PMs are responsible for defining a winning product and rallying a team to deliver it.  It’s one of the roles that requires a large breadth of skills, as PMs sit at the center of technology, business and design.  Below are key traits that I look for when hiring a PM.  Beyond these skills, cultural fit and passion/excitement for the role are also important considerations.  Note that while it’s a bonus to have enterprise PM experience, it’s certainly not a requirement.

  • Intellectual ability - Ability to synthesize information, solve big hairy problems, make the right tradeoffs, and understand how to build a winning product strategy and execute on it.
  • Exceptional communication - Effective communication is essential in every facet of a PM’s job.  They should be able to effectively cater communications/content to any audience (e.g. C-level, engineers, customers, etc) to bring transparency and clarity to stakeholders.
  • Ability to lead, influence and collaborate - In order to rally a team to build and launch a product, PMs need to collaborate effectively with a myriad of teams (e.g. engineering, design, business development, marketing, sales, legal, security, etc), lead teams towards a common vision, and influence and inspire teams to reach a common goal.
  • Customer centricity - PMs need to deeply understand and empathize with customers in order to figure out their pain points and how best to solve them.  In the enterprise space, PMs should also understand the different user personas we need to serve, e.g. the buyers who purchase the products, the administrators who administer the products on behalf of their users, and the end users who use the products to get their job done.
  • Technical chops - While PMs don’t require a CS degree, they should understand the technical aspects well enough to credibly speak with engineers, understand and weigh in on technology tradeoffs, and be able to communicate technical details to customers and stakeholders.
  • Ability to be strategic and tactical - They should be able to define the big picture and execute to it and know when to zoom in and zoom out.
  • Product intuition - They should understand the ingredients needed to build a winning product.
  • Hunger, curiosity, and grit - These attributes will fuel someone to learn quickly, grow, think outside the box, and overcome when things get challenging.
1007 Views
Pavan Kumar
Pavan Kumar
Gainsight Director, Product ManagementMarch 3

One of the core functions of an enterprise PM (on top of being a specialist and a subject matter expert) is their knack for 'abstracting' and 'generalising' requirements. 

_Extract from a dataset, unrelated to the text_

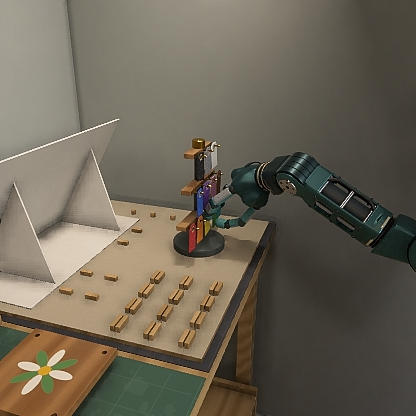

As such few (not an exhaustive list) pointers from a candidate's past experience where they have demonstrated some of these traits in their past work would help them stand out:

  • Identifying macro patterns that can be generalised, and productised. E.g. building a flexible user permission schema vs building standardized user roles
  • Data-driven decision-making capabilities - Proactively measure usage adoption, derive actionable insights that feedback into the product roadmap
  • Obsession to simplify 
  • Ability to identify monetizable assets and build product walls accordingly that provide incremental value

463 Views
Mike Flouton
Mike Flouton
GitLab VP, ProductMay 4

First and foremost - smarts. The basketball cliche is that you can't coach height. You can't coach a PM intelligence. 

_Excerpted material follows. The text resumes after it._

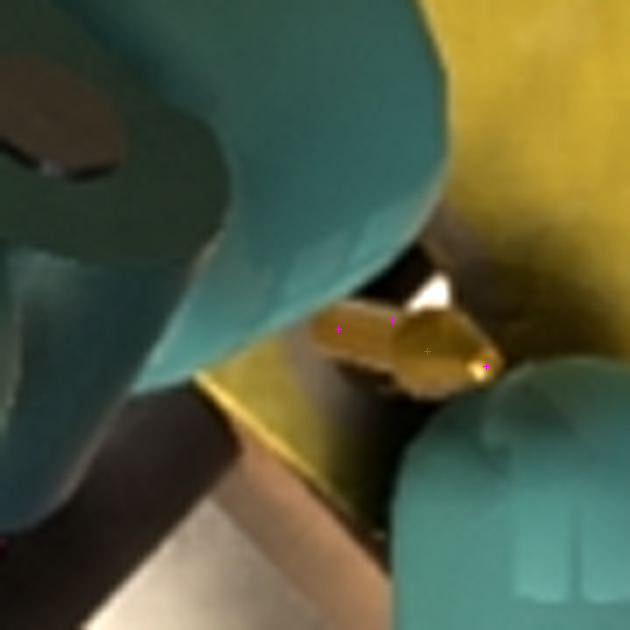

Next up, is a deep relentless customer focus. In B2C, you can get away being a mediocre PM using yourself as a proxy for the customer. You probably have a decent perspective on what you'd like out of a smartphone, though you're still shortchaning a large part of your customer base who doesn't think or work like you. As an enterprise PM, it's totally different. If I didn't do the research, I would have absolutely no idea what an email security administrator does all day, the pain they have and the problems I need to solve. So the world class ones have a super strong bias for customer research.